American ornithologist

Harry Church Oberholser (June 25, 1870 – December 25, 1963) was an American ornithologist.

==Biography==

Harry Oberholser was born to Jacob and Lavera S. Oberholser on June 25, 1870, in Brooklyn, New York. He attended Columbia University, but did not graduate. Later, Oberholser was awarded degrees (B.A., M.S., and PhD.) from the George Washington University. He married Mary Forrest Smith on June 30, 1914.

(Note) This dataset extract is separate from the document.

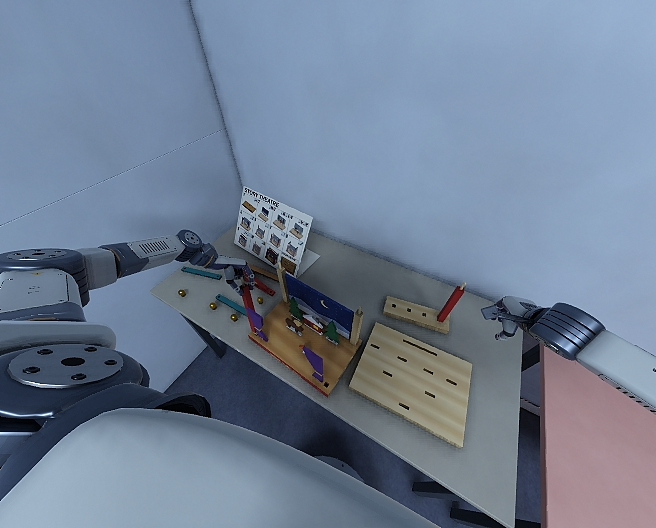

From 1895 to 1941, he was employed by the United States Bureau of Biological Survey (later the United States Fish and Wildlife Service) as an ornithologist, biologist, and editor. During his career, he collected bird specimens while on trips with Vernon Bailey and Louis Agassiz Fuertes. In 1928, Oberholser helped organize the Winter Waterfowl Survey, which continues to this day.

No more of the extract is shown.